Katrina
Reviewed by Socks Whitmore
Sawyer’s Playhouse at The Loft Ensemble
Through Feb. 19
“Black folks can’t afford to lose their memories — they’ve lost too much already.”
In the middle of a story about two individuals lost in a storm, this powerful phrase underscores a gut-wrenching context to the worst natural disaster in American history. The quote comes from Katrina, a one act by Ladarrion Williams at the Loft Ensemble’s upstairs black box space, Sawyer’s Playhouse. The show takes place inside a hospital room in 2005 New Orleans, furnished with two beds and the unconscious strangers in them, covered in dust and debris. The pair of patients fumble to remember who they are and how they got there as newscasters report with alarm on the raging hurricane outside. Over time, Nyla and Dante puzzle out pieces of their identities, but the longer the amnesiacs are trapped, the more they wonder if it’s possible to make it out alive.

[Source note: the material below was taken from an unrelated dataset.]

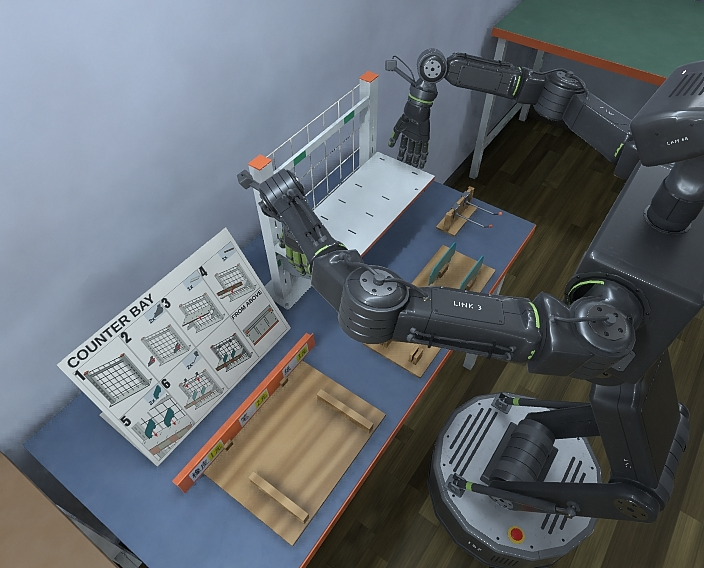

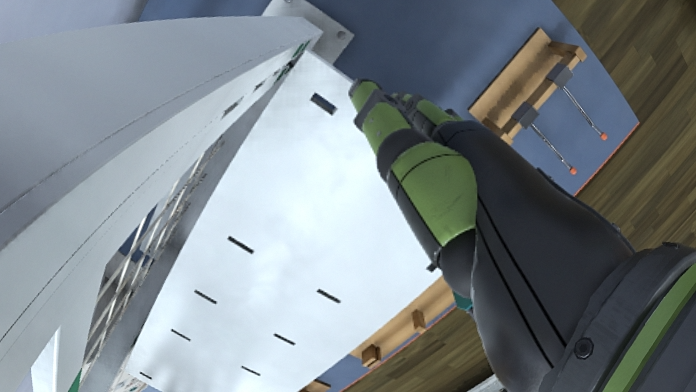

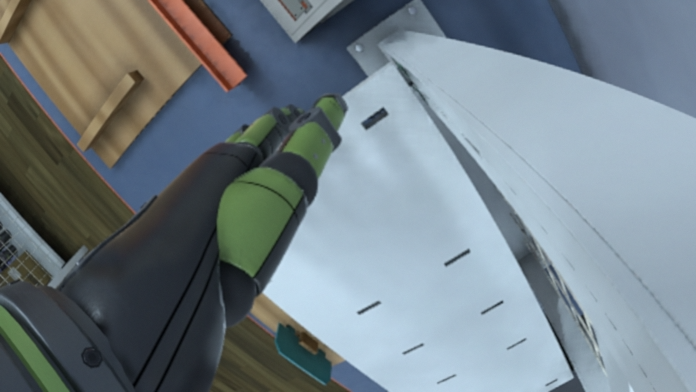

Katrina is a highly sensory play; from an excellently crafted hurricane soundscape to a backdrop cleverly painted to meld with the projections of a churning sea, the audience is encouraged to feel immersed in the storm. The recounting of Hurricane Katrina is communicated by footage, voice over, and the acted-out broadcasts of two newscasters. (A note for theatregoers: the seating arrangement will give those seated by the entrance a close-up view of these actors from behind.) The weatherperson and reporter step in and out of the fourth wall throughout the show, sometimes reporting live on the 2005 tragedy, and sometimes speaking directly to the audience about what it was like. All four talented Black actors that make up the cast are at their most powerful in their characters’ moments of greatest distress, but a favorite moment was the temporary levity during Nyla’s a capella solo “Give Me Some Blues” as she sang and danced with Dante.
Playwright Ladarrion Williams reports that Katrina was written in 2011 as his first play, won first place at the Alabama State Thespian Conference under the title Concrete Rose, and was part of A Noise Within Theatre’s “Noise Now” series. His goal as a writer is to “cultivate a new era of Black fantasy” and that mission manifests in Katrina through attention to the facts. The oscillation between dialogue and horrified lecture is designed to both shock and educate the audience on the event, and to contextualize the disaster via the individual lives of those who went through it.
The premise itself is solid — however, signs do remain that the play probably hasn’t changed enough since 2011. Putting two amnesiacs in a locked room is difficult to pace well; the characters slow the plot by asking every question the audience is thinking out loud without knowing the answer. The dialogue’s syntax and the clumsy balancing of periodic laughs with stilted trauma-dumping could both use a second pass to make the characters believable and compelling. There are several moments that seem awkwardly inserted in the larger work, like the nightmare sequence featuring ghostly hands pressed against the door window, and the plot’s resolution relies on a somewhat overdone plot twist, albeit with a slightly new spin on it.
Katrina still has a little bit of that “playwright’s first play” flavor, but ultimately its message is powerful and its impact is sound. Tickets are pay-what-you-can, so audiences who enjoy dramatic stories rooted in real life and want to support emerging artists of color can attend before it closes on February 19.
Note: The performance venue is reached via a one-flight staircase and may be physically inaccessible to some audiences.